I have been wanting to do this for a long time, and it seems that with the newly unveiled Firebase Functions Hosting Integration... well, we still can't do exactly what we want. But we can get close!
If you follow the read the post above, you can see how we can now edit the firebase.json
redirect a URL(s) to point to a firebase function which will can build the page from markdown stored in firebase and serve that to the client.
The thing is, this happens on every GET
request for each page. Which is dumb (for a largely static page like a typical blog). We want static pages that are instantly available without needing to wait for functions to generate anything (even though that happens really fast).
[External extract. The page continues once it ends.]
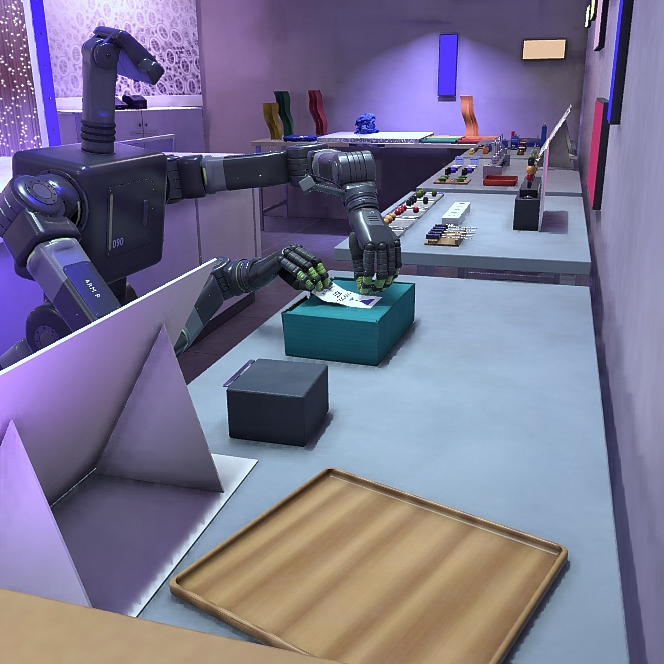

We can mitigate that by setting the Cache-Control
header to an arbitrarily large number with the response
object as in
res.set('Cache-Control', 'public, max-age=600, s-maxage=31536000');
Which will tell the browser to cache the result for 10 minutes, but the CDN to cache it for a year. This almost solves the problem of wanting pre-rendered, instantly available pages for all but the first hit, which will incur the render cost. Plus, the CDN can evict your cached content if it determines that there is not enough traffic to warrant storing it.
Getting closer.
But we aren't quite where we need to be. Say you publish your post and a few days later, notice a typo? Well, I think you are pretty much hosed. Your cached content will continue to be served for the rest of the year unless you do something like:
Change the URL of the Post - This is probably a bad idea, as it will tank any SEO and break links to the page that are already in the wild.
There may be a way to force the CDN to update, perhaps by augmenting your 'publish blog post' process to included a javascript GET
request with something odd in the request header, or maybe there is a way to do it with a firebase function any time the post gets updated. This is where I get stuck.
Firebase uses Google's Cloud Platform CDN which includes a mechanism for Cache invalidation, but I don't know that this is readily available from functions -- and even if it does, it still doesn't solve getting evicted from the cache.
Personally, I will probably use the setup I described with a CDN cache age limit of intermediate length. This beats my current approach of sending markdown to the client and rendering locally using (the excellent) showdown.js, which is still really fast, but does require client side javascript and a few cpu cycles.
Hopefully someone will have a solve for this (or someone at firebase can slip pushing to hosting from functions into the next release :) ). I'll update my answer if I get it nailed down.